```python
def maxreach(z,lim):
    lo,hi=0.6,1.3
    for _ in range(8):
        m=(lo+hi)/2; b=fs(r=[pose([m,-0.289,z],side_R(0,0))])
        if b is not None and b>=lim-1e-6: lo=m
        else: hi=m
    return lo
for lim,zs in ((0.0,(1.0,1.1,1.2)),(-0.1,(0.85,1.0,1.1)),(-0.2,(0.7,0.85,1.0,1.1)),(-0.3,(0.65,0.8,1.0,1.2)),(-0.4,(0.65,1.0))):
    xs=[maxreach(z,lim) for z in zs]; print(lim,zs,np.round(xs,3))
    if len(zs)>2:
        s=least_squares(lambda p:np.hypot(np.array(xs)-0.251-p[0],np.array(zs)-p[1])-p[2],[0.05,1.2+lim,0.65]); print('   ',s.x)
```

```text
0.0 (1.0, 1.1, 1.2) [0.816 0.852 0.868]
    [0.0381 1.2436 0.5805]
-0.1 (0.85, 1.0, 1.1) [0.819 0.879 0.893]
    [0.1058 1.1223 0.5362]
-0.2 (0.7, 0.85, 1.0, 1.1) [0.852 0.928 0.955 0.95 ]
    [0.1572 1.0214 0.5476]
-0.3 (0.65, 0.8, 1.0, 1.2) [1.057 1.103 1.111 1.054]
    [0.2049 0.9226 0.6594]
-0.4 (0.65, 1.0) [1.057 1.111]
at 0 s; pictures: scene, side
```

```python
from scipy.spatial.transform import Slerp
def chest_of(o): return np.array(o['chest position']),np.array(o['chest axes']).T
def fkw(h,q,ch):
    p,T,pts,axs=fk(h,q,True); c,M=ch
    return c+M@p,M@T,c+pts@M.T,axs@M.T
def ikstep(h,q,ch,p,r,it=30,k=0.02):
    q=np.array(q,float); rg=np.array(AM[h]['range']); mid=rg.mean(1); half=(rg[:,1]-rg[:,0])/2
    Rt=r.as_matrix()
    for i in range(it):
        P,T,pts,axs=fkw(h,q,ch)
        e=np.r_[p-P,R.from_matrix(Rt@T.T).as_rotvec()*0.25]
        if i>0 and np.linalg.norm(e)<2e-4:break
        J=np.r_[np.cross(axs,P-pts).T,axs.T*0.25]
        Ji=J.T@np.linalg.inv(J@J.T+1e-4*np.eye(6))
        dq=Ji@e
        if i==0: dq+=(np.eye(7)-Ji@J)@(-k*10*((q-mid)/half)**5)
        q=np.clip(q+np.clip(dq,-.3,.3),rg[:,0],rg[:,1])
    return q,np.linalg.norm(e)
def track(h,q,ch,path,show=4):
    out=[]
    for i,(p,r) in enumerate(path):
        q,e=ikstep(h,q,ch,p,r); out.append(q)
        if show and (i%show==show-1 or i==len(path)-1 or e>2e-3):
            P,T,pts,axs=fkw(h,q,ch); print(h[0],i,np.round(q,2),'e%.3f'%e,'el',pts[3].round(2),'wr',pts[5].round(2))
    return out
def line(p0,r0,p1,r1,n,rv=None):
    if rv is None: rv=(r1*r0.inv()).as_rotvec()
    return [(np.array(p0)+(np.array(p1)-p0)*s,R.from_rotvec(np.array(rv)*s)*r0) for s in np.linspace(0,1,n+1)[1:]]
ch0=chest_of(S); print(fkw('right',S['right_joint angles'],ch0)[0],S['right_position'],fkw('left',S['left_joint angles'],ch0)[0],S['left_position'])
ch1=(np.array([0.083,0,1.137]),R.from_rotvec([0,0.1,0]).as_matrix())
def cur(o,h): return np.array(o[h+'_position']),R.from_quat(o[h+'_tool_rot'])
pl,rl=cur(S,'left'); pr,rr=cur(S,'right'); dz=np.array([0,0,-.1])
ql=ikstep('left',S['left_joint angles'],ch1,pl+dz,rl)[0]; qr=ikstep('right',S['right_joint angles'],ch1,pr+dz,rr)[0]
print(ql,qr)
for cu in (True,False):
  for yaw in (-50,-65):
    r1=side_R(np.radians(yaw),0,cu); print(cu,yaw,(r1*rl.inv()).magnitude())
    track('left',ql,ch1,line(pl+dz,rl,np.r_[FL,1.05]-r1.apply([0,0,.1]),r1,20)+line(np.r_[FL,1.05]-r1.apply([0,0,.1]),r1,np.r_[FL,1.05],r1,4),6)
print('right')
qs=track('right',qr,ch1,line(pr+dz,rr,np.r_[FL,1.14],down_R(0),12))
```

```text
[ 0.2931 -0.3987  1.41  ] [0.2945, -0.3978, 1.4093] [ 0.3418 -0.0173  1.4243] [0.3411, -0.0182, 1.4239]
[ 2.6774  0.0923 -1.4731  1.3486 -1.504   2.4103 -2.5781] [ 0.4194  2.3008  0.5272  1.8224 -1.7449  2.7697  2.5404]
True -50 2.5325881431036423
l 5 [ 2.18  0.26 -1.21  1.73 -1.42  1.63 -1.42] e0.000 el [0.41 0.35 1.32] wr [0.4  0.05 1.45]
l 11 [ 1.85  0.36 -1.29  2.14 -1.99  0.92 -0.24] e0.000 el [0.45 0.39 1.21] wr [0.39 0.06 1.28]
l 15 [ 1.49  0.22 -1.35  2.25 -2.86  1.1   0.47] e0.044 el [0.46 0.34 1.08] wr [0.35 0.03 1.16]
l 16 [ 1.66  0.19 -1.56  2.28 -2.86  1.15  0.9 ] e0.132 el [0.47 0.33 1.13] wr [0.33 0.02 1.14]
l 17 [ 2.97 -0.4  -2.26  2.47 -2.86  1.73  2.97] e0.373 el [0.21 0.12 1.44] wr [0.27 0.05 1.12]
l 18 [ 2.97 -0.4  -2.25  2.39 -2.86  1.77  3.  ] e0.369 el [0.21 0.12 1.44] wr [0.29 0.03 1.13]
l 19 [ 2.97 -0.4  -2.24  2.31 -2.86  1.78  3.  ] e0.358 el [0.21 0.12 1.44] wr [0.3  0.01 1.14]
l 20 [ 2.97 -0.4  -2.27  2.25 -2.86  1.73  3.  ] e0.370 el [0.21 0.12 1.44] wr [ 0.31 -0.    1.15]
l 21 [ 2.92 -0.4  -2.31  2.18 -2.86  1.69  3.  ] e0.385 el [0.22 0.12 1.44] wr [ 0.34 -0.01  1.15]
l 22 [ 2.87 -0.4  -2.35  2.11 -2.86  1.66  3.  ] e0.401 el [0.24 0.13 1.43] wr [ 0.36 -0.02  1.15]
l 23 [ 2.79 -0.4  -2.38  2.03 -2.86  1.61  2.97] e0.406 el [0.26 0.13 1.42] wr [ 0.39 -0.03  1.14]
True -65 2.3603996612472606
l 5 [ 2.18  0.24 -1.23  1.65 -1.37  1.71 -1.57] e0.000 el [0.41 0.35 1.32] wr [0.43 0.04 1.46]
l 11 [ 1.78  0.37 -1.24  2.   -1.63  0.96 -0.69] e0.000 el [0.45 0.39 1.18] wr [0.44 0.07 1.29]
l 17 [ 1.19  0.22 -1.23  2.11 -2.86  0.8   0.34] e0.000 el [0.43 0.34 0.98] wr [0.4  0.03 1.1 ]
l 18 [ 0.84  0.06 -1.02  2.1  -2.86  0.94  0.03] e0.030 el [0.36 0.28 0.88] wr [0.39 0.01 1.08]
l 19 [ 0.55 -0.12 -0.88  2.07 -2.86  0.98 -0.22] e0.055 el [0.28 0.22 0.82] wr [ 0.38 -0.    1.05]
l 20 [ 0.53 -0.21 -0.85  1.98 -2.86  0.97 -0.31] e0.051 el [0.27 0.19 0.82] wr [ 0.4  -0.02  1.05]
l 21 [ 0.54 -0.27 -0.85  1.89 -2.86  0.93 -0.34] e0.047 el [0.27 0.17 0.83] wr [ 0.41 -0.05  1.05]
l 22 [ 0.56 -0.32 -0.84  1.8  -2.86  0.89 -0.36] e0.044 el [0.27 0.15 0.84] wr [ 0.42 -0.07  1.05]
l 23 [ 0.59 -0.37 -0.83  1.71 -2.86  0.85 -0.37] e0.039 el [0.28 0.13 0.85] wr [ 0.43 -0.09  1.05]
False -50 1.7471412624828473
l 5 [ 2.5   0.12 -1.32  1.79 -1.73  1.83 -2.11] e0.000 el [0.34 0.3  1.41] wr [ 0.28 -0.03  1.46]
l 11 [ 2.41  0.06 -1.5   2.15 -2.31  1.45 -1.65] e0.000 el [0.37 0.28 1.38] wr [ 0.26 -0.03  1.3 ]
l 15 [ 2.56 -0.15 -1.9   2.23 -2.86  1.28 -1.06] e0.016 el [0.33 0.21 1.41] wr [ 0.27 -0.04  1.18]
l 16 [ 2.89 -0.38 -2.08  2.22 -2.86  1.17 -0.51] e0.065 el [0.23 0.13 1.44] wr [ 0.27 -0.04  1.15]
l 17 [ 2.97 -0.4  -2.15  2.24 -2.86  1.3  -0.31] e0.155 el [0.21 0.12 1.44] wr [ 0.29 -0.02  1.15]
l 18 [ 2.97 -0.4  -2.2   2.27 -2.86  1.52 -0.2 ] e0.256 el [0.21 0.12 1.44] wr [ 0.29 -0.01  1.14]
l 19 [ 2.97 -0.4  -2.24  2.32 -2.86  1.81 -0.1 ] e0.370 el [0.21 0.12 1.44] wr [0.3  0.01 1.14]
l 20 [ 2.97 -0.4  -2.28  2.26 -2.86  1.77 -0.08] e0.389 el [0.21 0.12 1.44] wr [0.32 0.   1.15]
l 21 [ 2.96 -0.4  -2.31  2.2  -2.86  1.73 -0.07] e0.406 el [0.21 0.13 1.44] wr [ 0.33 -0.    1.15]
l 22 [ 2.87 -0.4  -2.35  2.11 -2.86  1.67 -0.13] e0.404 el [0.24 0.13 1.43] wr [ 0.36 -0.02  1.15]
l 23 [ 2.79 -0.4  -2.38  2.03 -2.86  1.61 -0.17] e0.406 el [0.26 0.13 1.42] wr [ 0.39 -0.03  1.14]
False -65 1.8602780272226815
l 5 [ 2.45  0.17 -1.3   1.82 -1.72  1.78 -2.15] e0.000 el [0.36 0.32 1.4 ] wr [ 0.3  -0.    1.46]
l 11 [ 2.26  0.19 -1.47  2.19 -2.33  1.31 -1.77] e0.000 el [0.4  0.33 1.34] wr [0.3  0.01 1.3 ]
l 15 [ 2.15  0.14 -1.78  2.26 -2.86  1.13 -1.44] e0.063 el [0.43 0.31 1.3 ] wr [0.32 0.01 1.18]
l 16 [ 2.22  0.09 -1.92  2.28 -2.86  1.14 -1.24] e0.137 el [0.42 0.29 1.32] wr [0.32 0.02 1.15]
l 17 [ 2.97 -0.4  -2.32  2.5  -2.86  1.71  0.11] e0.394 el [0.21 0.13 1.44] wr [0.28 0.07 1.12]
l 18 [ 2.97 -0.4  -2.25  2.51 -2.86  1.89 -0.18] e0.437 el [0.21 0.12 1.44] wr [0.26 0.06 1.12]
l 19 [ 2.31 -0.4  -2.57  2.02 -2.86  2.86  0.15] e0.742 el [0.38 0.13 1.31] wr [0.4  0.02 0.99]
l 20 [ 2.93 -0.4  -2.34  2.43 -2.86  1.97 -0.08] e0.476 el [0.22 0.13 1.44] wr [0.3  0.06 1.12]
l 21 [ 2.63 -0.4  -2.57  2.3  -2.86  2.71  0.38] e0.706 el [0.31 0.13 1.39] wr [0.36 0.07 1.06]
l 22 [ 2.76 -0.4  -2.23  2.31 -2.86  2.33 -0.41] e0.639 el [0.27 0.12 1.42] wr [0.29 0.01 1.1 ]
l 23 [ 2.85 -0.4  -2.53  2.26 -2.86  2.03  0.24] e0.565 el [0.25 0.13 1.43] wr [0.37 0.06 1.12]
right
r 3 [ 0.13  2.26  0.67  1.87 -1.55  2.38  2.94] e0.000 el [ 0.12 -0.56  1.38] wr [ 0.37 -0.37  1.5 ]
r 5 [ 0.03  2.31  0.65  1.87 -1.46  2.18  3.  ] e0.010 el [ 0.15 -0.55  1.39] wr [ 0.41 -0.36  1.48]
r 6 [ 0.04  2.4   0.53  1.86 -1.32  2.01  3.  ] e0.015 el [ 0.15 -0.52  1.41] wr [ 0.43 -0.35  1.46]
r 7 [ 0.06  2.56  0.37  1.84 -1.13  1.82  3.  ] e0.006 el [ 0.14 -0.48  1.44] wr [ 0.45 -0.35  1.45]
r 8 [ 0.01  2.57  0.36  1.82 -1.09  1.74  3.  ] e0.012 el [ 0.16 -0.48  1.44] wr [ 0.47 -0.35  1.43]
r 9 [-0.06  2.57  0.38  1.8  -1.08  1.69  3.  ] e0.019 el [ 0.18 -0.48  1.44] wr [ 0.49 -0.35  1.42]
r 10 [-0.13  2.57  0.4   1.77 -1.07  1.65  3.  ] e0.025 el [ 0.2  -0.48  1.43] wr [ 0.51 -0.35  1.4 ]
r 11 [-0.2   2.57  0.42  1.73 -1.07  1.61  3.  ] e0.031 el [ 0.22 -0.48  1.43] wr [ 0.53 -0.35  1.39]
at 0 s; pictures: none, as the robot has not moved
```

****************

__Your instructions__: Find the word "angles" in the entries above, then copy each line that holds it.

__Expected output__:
ch0=chest_of(S); print(fkw('right',S['right_joint angles'],ch0)[0],S['right_position'],fkw('left',S['left_joint angles'],ch0)[0],S['left_position'])
ql=ikstep('left',S['left_joint angles'],ch1,pl+dz,rl)[0]; qr=ikstep('right',S['right_joint angles'],ch1,pr+dz,rr)[0]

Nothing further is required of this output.